Дик прыгнул на ту сторону. Шейн поднял винтовку, воткнул её дулом в землю и прислонил к стене так, чтобы получилась опора для ноги. С помощью этой одоры он подпрыгнул, ухватился за край стены, быстро подтянулся на руках и очутился по ту сторону.
Раздался выстрел.
Шейн и Дик пригнулись, хотя в этот момент они были невидимы и находились в безопасности, ибо стена отделяла их от преследователей; затем побежали вниз по склону холма.

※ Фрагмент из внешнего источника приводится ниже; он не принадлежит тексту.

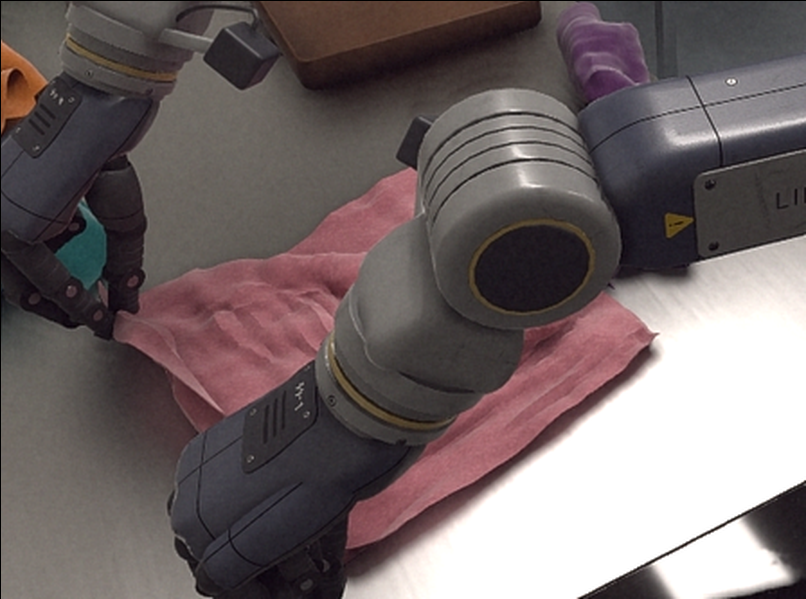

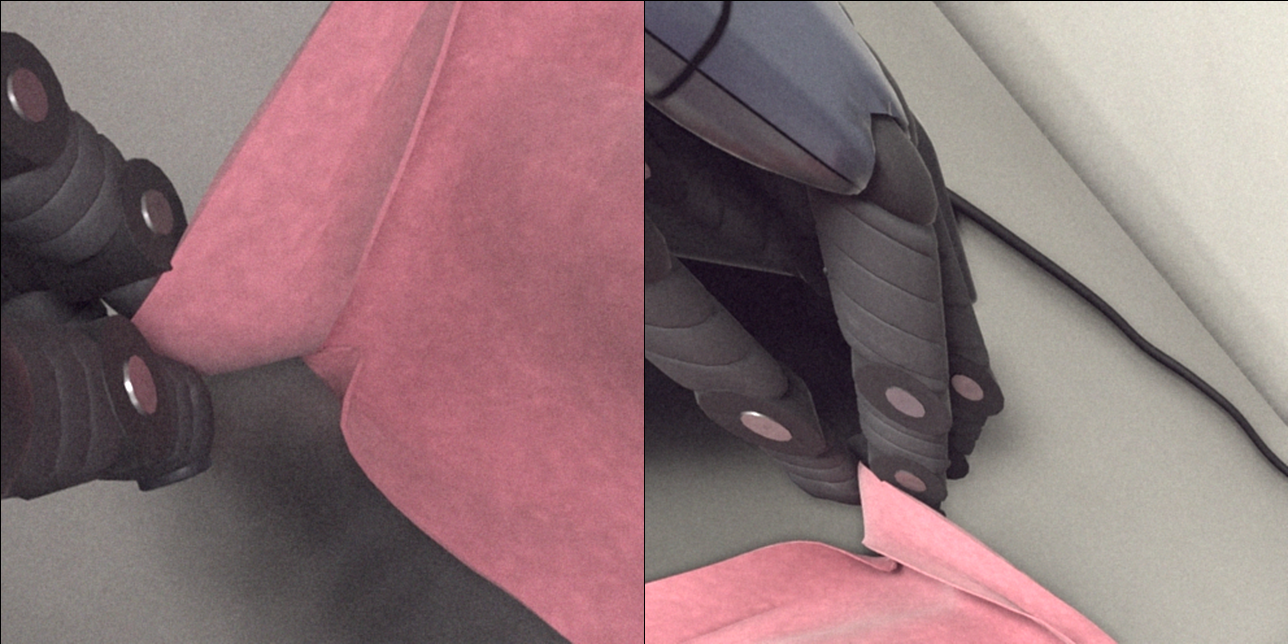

В нижней своей части улица была хуже освещена, и они почувствовали себя увереннее, когда миновали группу разбросанных в беспорядке домов и достигли погружённой в темноту равнины. Время близилось к полуночи, и почти все костры уже погасли. В конце улицы Шейн сбросил с себя мундир и пояс.
— Сюда! — сказал он и потащил Дика влево. Они побежали по лабиринтам палаток и заброшенных выработок, стараясь обходить места, где ещё горели костры. Наконец Шейн стукнул в дверь одного из сараев. Она тотчас же открылась, и оба беглеца проскользнули в сарай.
— Ну вот мы и в безопасности, Дик, — сказал Шейн тихим, довольным голосом. — Теперь дай-ка мои собственные штаны, а эти я сброшу.
В сарае горела свеча; человек, открывший им дверь, светловолосый русский юноша, подал испачканные глиной штаны Шейна и ушёл, несколько раз пожав руку Дику и Шейну.
— Он почти не говорит по-английски, — заметил Шейн, — вот и старается выразить свои чувства другим способом.
— Ты мне не рассказал, как это тебе удалось всё устроить, — спросил Дик.
— Ох, да тут особенно и рассказывать нечего, — ответил Шейн. — Всё устроил не я, а красный мундир. Я, видишь ли, приметил среди солдат ирландского парня, и вот я и несколько моих друзей, то есть твоих друзей, потому что мы все теперь заодно, подпоили этого парня, а когда он напился до бесчувствия, — раздели его, и я натянул на себя его мундир.
— А он тебя не выдаст?
— Ну нет! Нас было больше десятка, — все ребята, на которых можно положиться, и мы непрерывно вертелись вокруг него, так что чёрта с два сумеет он отличить одного от другого. Он проснётся, и у него будет трещать голова, он больше ни о чём не сможет думать, а к тому времени, когда его кончат пороть, он и об этом забудет.
— Но как же ты заставил стражника отпустить меня?